Em estudo inédito, o Instituto Brasileiro de Geografia e Estatística (IBGE) divulgou nesta quarta (25) que cerca de 2,9 milhões de pessoas se declaram homossexuais ou bissexuais, o que corresponde a 1,8% da população adulta. Os dados, coletados em 2019, são alvo de críticas de especialista ouvido pela reportagem, que aponta limitações na metodologia do levantamento – sobretudo pela ausência de números sobre a identidade de gênero, o que limita o estudo sobre as pessoas transsexuais.
Em todo o país, além dos cerca de 2,9 milhões de homossexuais ou bissexuais, o IBGE registra 1,7 milhão de pessoas que não souberam responder aos questionamentos, enquanto 3,6 milhões não quiseram responder.
O número de recusas maior que o de gays, lésbicas e bissexuais declarados tem relação direta com a metodologia aplicada, na opinião de Luiz Morando, pesquisador sobre memória LGBT de Belo Horizonte.
“Tem uma série de limitações que pode levar o respondente a não afirmar qual é a sua orientação sexual. Primeiro, a falta de privacidade, principalmente entre os mais precarizados, que moram em residências até mesmo sem paredes. Segundo, a falta de informação. O termo "homossexual" não é compreendido em muitas regiões do País. Inclusive, pronunciam de forma equivocada”, diz Luiz Morando.
O próprio IBGE reconhece as falhas do levantamento. De acordo com a coordenadora da pesquisa, Maria Lucia Vieira, o grande número de pessoas que não quiseram responder ao instituto revela uma possibilidade de subnotificação desses dados, algo que, segundo a pesquisadora, pode revelar preconceitos na sociedade.
“O número de pessoas que não quiseram responder pode estar relacionado ao receio do entrevistado de se autoidentificar como homossexual ou bissexual e informar para outra pessoa sua orientação sexual. Diversos fatores podem interferir na verbalização da orientação sexual, como o contexto cultural, morar em cidades pequenas, o contexto familiar, se sentir inseguro para falar sobre o tema com uma pessoa estranha, a desconfiança com o uso da informação, a indefinição quanto a sua orientação sexual, a não compreensão dos termos homossexual e bissexual, entre outros”, afirma.

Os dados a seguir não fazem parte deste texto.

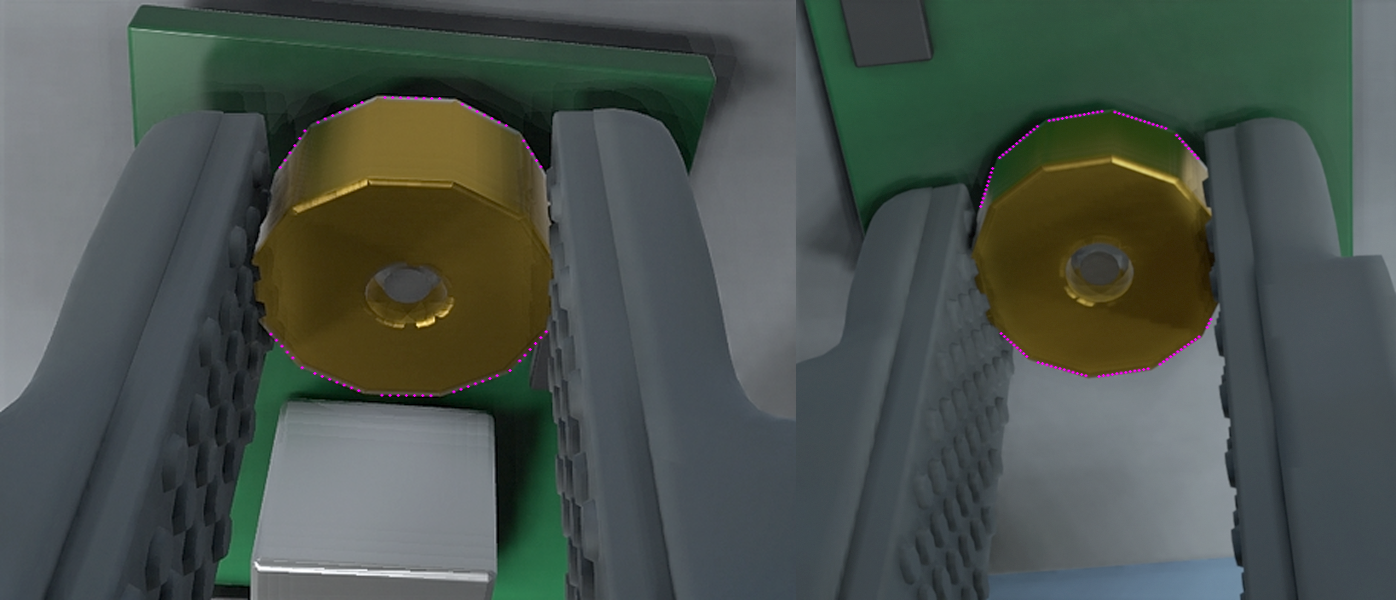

No próprio documento de divulgação do levantamento, o IBGE ressalta que a privacidade do entrevistado “nem sempre foi possível”. O instituto também destaca que alguns termos "podem gerar dificuldade de entendimento por parte da população, especialmente aquela com menor escolaridade".
Outro problema apontado pelo professor Luiz Morando, que pesquisa a memória LGBT em BH, é a falta de números sobre a identidade de gênero – o que, na visão dele, limita qualquer política pública para essas minorias que seja feita com base na pesquisa. “São pessoas que seriam atingidas diretamente. Pessoas transexuais e travestis até podem responder sobre orientação sexual, mas é muito importante saber a identidade de gênero delas para poder formular políticas públicas de saúde, educação e moradia”, diz. Ele teme uma invisibilidade dos trans nesse contexto.
Em março, o Ministério Público Federal (MPF) acionou a Justiça para que o IBGE incluísse campos para identificação de “identidade de gênero” e “orientação sexual” nos questionários do Censo 2022 e em futuras pesquisas.
A Procuradoria argumenta que o fato de não haver um “perfil social, geográfico, econômico e cultural'' da comunidade LGBTQIA+ no Brasil resulta em um “verdadeiro empecilho” para a formulação de políticas públicas focadas nas necessidades de tal população.